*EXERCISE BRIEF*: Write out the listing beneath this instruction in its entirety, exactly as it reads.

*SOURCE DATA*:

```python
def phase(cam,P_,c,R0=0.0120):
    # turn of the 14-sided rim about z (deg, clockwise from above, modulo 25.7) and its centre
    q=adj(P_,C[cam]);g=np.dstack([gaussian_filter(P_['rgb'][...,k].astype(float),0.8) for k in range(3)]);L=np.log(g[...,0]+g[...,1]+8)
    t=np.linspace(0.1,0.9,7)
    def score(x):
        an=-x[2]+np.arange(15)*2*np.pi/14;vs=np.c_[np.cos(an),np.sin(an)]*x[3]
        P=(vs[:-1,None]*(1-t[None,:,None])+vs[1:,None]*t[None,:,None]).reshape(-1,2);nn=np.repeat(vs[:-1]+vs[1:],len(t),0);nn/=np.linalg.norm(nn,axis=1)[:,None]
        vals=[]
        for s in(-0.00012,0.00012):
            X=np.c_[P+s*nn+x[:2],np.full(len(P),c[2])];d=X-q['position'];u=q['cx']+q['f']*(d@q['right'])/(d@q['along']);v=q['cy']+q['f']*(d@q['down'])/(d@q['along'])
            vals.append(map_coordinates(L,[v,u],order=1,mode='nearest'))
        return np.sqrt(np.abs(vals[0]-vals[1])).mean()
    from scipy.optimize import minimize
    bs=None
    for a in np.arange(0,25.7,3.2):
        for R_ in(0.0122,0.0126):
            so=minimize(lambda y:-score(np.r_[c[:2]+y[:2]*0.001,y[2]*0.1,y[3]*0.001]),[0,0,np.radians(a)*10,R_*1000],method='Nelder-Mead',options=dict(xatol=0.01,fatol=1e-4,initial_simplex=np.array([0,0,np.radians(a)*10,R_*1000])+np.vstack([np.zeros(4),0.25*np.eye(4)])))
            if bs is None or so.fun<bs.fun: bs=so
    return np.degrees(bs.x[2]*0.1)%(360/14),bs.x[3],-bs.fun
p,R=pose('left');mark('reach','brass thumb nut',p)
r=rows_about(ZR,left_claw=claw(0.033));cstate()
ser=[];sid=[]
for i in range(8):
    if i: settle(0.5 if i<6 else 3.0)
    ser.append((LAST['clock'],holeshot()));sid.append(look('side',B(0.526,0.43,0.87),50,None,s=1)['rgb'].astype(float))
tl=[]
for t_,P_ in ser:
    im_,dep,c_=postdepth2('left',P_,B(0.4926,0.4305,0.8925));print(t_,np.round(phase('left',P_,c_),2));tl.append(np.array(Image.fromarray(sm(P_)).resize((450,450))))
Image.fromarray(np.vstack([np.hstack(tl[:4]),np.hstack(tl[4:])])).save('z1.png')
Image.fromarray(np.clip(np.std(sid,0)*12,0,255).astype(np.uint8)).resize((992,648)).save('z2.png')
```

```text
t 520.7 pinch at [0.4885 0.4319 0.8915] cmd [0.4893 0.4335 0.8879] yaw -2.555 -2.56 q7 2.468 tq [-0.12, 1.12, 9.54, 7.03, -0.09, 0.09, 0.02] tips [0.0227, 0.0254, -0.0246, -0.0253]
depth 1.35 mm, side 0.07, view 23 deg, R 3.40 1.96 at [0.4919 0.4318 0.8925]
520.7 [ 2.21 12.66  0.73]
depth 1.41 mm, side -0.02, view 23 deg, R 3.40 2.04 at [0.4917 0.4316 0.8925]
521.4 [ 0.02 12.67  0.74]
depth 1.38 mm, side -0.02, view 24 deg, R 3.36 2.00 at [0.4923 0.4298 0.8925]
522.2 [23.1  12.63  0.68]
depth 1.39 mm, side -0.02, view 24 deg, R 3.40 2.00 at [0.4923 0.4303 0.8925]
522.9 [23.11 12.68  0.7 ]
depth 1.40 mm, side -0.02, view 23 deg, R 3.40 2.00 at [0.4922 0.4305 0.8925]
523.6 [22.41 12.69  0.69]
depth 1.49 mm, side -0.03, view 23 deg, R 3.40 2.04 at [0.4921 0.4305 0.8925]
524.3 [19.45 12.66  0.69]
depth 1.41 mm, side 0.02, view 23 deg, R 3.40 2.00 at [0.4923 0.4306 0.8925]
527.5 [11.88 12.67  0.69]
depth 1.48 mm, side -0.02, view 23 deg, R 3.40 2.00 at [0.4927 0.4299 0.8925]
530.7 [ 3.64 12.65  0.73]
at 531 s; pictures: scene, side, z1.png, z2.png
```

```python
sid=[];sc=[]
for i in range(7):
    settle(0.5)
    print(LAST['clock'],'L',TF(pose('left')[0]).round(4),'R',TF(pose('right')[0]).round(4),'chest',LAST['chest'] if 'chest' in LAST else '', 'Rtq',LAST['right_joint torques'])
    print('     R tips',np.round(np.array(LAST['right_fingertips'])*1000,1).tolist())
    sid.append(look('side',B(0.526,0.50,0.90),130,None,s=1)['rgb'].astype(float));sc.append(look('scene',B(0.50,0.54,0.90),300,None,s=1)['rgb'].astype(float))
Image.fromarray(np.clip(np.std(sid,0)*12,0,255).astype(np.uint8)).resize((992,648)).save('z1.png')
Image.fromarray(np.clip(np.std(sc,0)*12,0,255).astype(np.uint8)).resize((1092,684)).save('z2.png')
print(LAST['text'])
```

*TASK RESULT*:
```python
def phase(cam,P_,c,R0=0.0120):
    # turn of the 14-sided rim about z (deg, clockwise from above, modulo 25.7) and its centre
    q=adj(P_,C[cam]);g=np.dstack([gaussian_filter(P_['rgb'][...,k].astype(float),0.8) for k in range(3)]);L=np.log(g[...,0]+g[...,1]+8)
    t=np.linspace(0.1,0.9,7)
    def score(x):
        an=-x[2]+np.arange(15)*2*np.pi/14;vs=np.c_[np.cos(an),np.sin(an)]*x[3]
        P=(vs[:-1,None]*(1-t[None,:,None])+vs[1:,None]*t[None,:,None]).reshape(-1,2);nn=np.repeat(vs[:-1]+vs[1:],len(t),0);nn/=np.linalg.norm(nn,axis=1)[:,None]
        vals=[]
        for s in(-0.00012,0.00012):
            X=np.c_[P+s*nn+x[:2],np.full(len(P),c[2])];d=X-q['position'];u=q['cx']+q['f']*(d@q['right'])/(d@q['along']);v=q['cy']+q['f']*(d@q['down'])/(d@q['along'])
            vals.append(map_coordinates(L,[v,u],order=1,mode='nearest'))
        return np.sqrt(np.abs(vals[0]-vals[1])).mean()
    from scipy.optimize import minimize
    bs=None
    for a in np.arange(0,25.7,3.2):
        for R_ in(0.0122,0.0126):
            so=minimize(lambda y:-score(np.r_[c[:2]+y[:2]*0.001,y[2]*0.1,y[3]*0.001]),[0,0,np.radians(a)*10,R_*1000],method='Nelder-Mead',options=dict(xatol=0.01,fatol=1e-4,initial_simplex=np.array([0,0,np.radians(a)*10,R_*1000])+np.vstack([np.zeros(4),0.25*np.eye(4)])))
            if bs is None or so.fun<bs.fun: bs=so
    return np.degrees(bs.x[2]*0.1)%(360/14),bs.x[3],-bs.fun
p,R=pose('left');mark('reach','brass thumb nut',p)
r=rows_about(ZR,left_claw=claw(0.033));cstate()
ser=[];sid=[]
for i in range(8):
    if i: settle(0.5 if i<6 else 3.0)
    ser.append((LAST['clock'],holeshot()));sid.append(look('side',B(0.526,0.43,0.87),50,None,s=1)['rgb'].astype(float))
tl=[]
for t_,P_ in ser:
    im_,dep,c_=postdepth2('left',P_,B(0.4926,0.4305,0.8925));print(t_,np.round(phase('left',P_,c_),2));tl.append(np.array(Image.fromarray(sm(P_)).resize((450,450))))
Image.fromarray(np.vstack([np.hstack(tl[:4]),np.hstack(tl[4:])])).save('z1.png')
Image.fromarray(np.clip(np.std(sid,0)*12,0,255).astype(np.uint8)).resize((992,648)).save('z2.png')
```

```text
t 520.7 pinch at [0.4885 0.4319 0.8915] cmd [0.4893 0.4335 0.8879] yaw -2.555 -2.56 q7 2.468 tq [-0.12, 1.12, 9.54, 7.03, -0.09, 0.09, 0.02] tips [0.0227, 0.0254, -0.0246, -0.0253]
depth 1.35 mm, side 0.07, view 23 deg, R 3.40 1.96 at [0.4919 0.4318 0.8925]
520.7 [ 2.21 12.66  0.73]
depth 1.41 mm, side -0.02, view 23 deg, R 3.40 2.04 at [0.4917 0.4316 0.8925]
521.4 [ 0.02 12.67  0.74]
depth 1.38 mm, side -0.02, view 24 deg, R 3.36 2.00 at [0.4923 0.4298 0.8925]
522.2 [23.1  12.63  0.68]
depth 1.39 mm, side -0.02, view 24 deg, R 3.40 2.00 at [0.4923 0.4303 0.8925]
522.9 [23.11 12.68  0.7 ]
depth 1.40 mm, side -0.02, view 23 deg, R 3.40 2.00 at [0.4922 0.4305 0.8925]
523.6 [22.41 12.69  0.69]
depth 1.49 mm, side -0.03, view 23 deg, R 3.40 2.04 at [0.4921 0.4305 0.8925]
524.3 [19.45 12.66  0.69]
depth 1.41 mm, side 0.02, view 23 deg, R 3.40 2.00 at [0.4923 0.4306 0.8925]
527.5 [11.88 12.67  0.69]
depth 1.48 mm, side -0.02, view 23 deg, R 3.40 2.00 at [0.4927 0.4299 0.8925]
530.7 [ 3.64 12.65  0.73]
at 531 s; pictures: scene, side, z1.png, z2.png
```

```python
sid=[];sc=[]
for i in range(7):
    settle(0.5)
    print(LAST['clock'],'L',TF(pose('left')[0]).round(4),'R',TF(pose('right')[0]).round(4),'chest',LAST['chest'] if 'chest' in LAST else '', 'Rtq',LAST['right_joint torques'])
    print('     R tips',np.round(np.array(LAST['right_fingertips'])*1000,1).tolist())
    sid.append(look('side',B(0.526,0.50,0.90),130,None,s=1)['rgb'].astype(float));sc.append(look('scene',B(0.50,0.54,0.90),300,None,s=1)['rgb'].astype(float))
Image.fromarray(np.clip(np.std(sid,0)*12,0,255).astype(np.uint8)).resize((992,648)).save('z1.png')
Image.fromarray(np.clip(np.std(sc,0)*12,0,255).astype(np.uint8)).resize((1092,684)).save('z2.png')
print(LAST['text'])
```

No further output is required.